Cannabinoid receptors are a popular therapeutic target for cannabinoid-based drugs in the treatment of pain, neurological disorders and inflammation, according to GlobalData’s Pharma Intelligence Centre Drugs database. In 2022, a surge in the pipeline has led to cannabinoid receptors becoming the most popular target in preclinical development. Despite this, the medical use of cannabinoid drugs is heavily restricted, including being banned in 137 countries, according to the United Nations.

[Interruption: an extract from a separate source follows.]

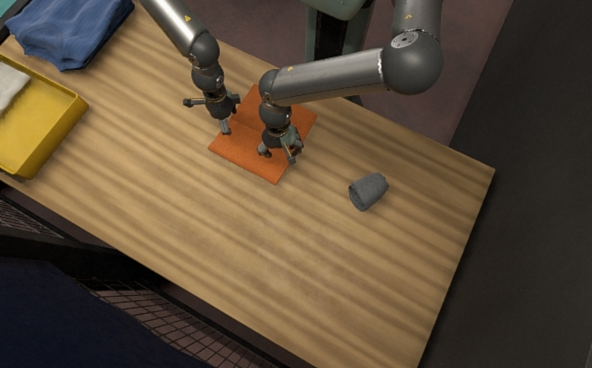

Cannabinoid-based drugs are derived from compounds found in the cannabis plant. The two types of cannabinoids targeting cannabinoid receptors are endocannabinoids, which are naturally occurring endogenous ligands and synthetic cannabinoids, which are designed in a laboratory. Cannabinoid receptors fall into two categories: CB1 and CB2 receptors. CB1 receptors are primarily expressed in the brain and central nervous system, whereas CB2 receptors are expressed in T-cells in the immune system.

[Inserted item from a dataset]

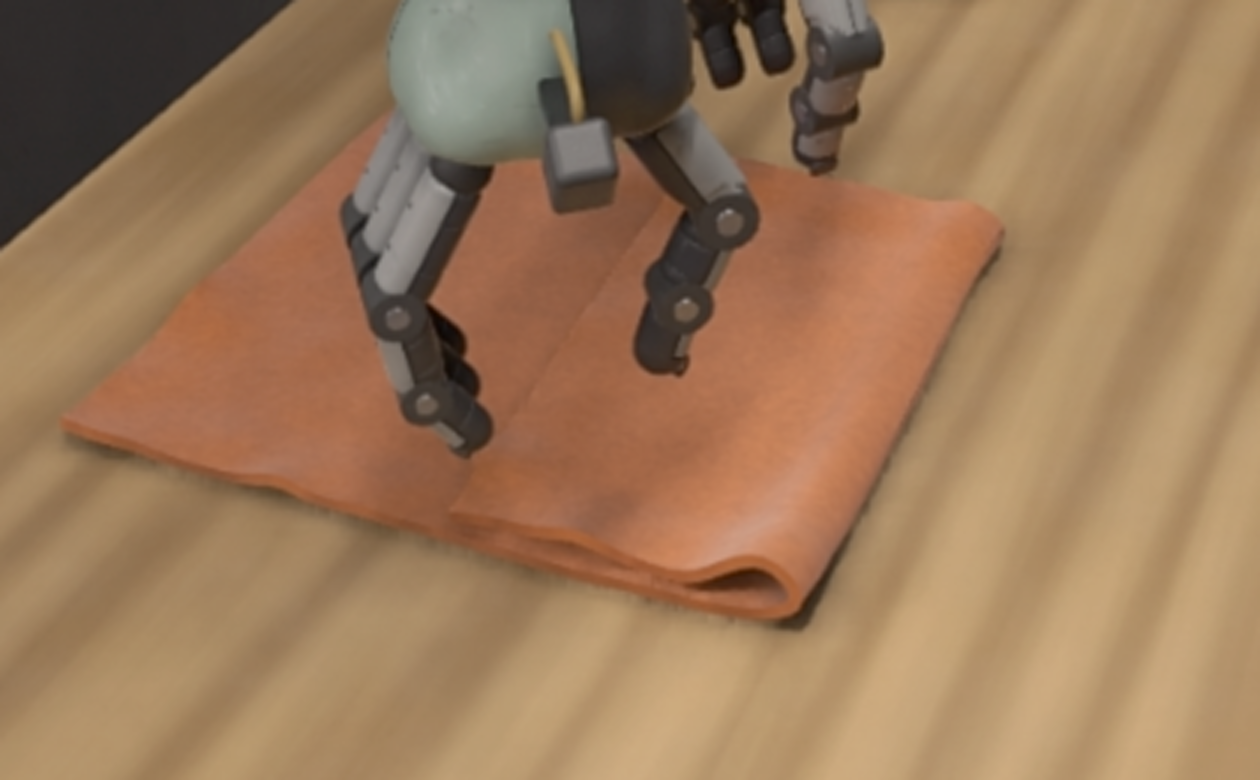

Figure 1 shows the targets in preclinical trials for central nervous system diseases, as sourced from GlobalData’s Drugs Database. CB1 receptors are the joint first most popular target with serotonin receptor 2A in preclinical trials for central nervous system diseases. This is closely followed by CB2 receptors in second place. Collectively, cannabinoid receptors (CB1 and CB2) are currently the most popular targets in preclinical stage of development, with 391 drugs tagged in total.
The most popular indication for cannabinoid receptor drugs is neuropathic and general pain, which accounts for approximately 27% of the drug pipeline. This is followed by epilepsy at 8% of the pipeline and multiple sclerosis at 7% of the pipeline. Several companies are leading in preclinical development, such as Cannabis Science, which has eight drugs in the pipeline with a focus on treating cancers and age-related diseases, and Aphios, which has four drugs in development for treating infectious diseases and cancers.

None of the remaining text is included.